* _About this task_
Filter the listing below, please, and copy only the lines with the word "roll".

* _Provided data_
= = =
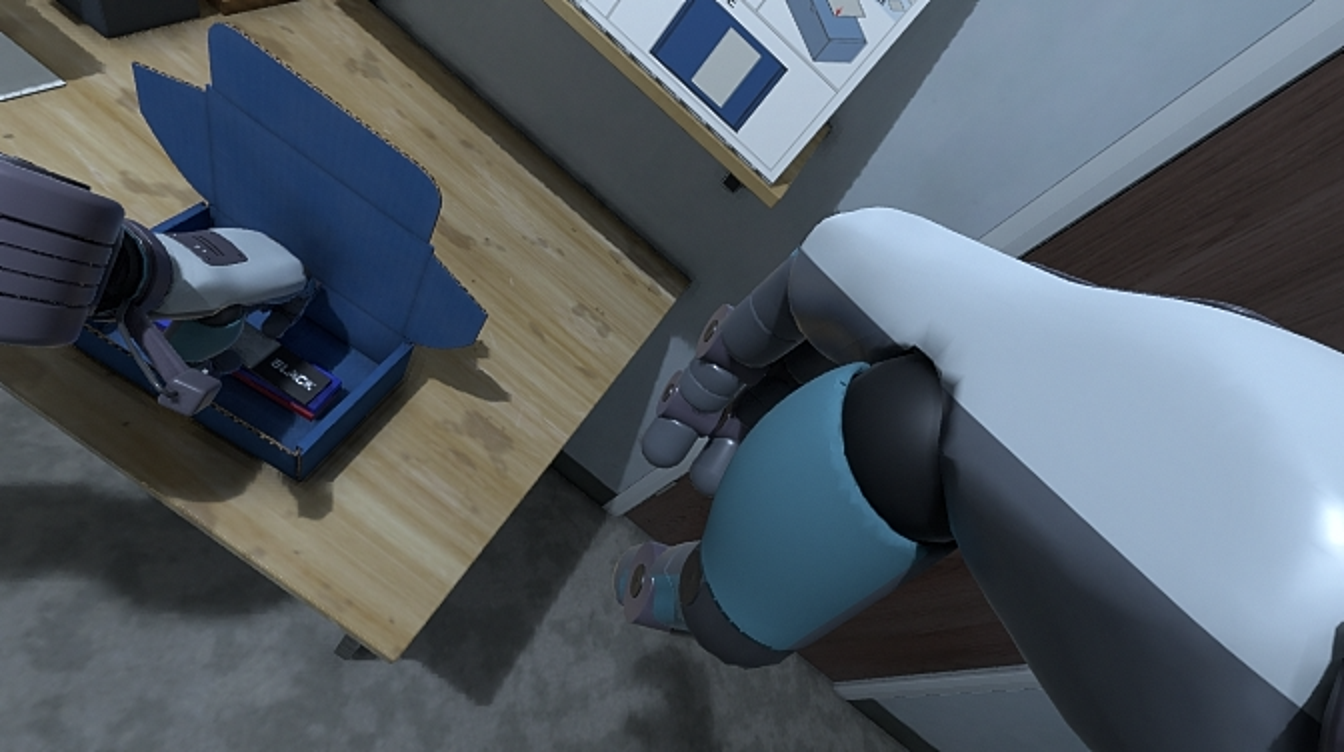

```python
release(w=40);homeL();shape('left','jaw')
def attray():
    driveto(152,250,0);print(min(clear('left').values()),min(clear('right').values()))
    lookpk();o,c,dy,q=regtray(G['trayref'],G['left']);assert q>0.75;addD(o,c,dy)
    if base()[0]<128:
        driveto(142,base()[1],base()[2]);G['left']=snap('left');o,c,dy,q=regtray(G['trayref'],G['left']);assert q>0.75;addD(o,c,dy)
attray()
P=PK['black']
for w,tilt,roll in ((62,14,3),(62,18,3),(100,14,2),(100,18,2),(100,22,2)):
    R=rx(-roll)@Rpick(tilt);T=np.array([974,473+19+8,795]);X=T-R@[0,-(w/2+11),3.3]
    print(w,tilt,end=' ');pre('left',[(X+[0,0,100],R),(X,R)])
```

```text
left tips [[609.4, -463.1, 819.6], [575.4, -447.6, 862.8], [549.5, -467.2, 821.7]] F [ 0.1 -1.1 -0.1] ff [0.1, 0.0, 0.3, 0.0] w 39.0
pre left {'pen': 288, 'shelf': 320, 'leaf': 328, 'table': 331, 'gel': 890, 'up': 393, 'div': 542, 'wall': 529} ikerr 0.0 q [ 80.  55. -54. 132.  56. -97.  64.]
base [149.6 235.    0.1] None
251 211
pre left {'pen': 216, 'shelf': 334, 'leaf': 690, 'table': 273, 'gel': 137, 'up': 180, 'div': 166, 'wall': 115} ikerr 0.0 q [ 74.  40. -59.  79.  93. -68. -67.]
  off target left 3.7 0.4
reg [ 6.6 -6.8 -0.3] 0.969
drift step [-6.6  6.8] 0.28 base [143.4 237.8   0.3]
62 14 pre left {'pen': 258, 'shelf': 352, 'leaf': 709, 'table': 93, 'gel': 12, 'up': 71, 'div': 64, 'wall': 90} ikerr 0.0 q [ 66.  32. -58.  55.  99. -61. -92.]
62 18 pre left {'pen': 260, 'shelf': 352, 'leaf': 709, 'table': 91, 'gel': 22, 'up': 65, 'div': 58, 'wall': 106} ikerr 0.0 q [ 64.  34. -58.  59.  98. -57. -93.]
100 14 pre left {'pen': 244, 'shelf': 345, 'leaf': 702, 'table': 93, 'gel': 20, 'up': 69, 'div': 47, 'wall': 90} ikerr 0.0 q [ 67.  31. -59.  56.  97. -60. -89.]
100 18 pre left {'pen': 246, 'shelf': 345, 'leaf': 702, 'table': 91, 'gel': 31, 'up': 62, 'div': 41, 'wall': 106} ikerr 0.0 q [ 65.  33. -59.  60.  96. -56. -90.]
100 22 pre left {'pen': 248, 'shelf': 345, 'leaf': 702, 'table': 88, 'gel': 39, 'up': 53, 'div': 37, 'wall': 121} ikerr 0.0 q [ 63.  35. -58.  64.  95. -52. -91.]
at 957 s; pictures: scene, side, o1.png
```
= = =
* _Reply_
for w,tilt,roll in ((62,14,3),(62,18,3),(100,14,2),(100,18,2),(100,22,2)):
    R=rx(-roll)@Rpick(tilt);T=np.array([974,473+19+8,795]);X=T-R@[0,-(w/2+11),3.3]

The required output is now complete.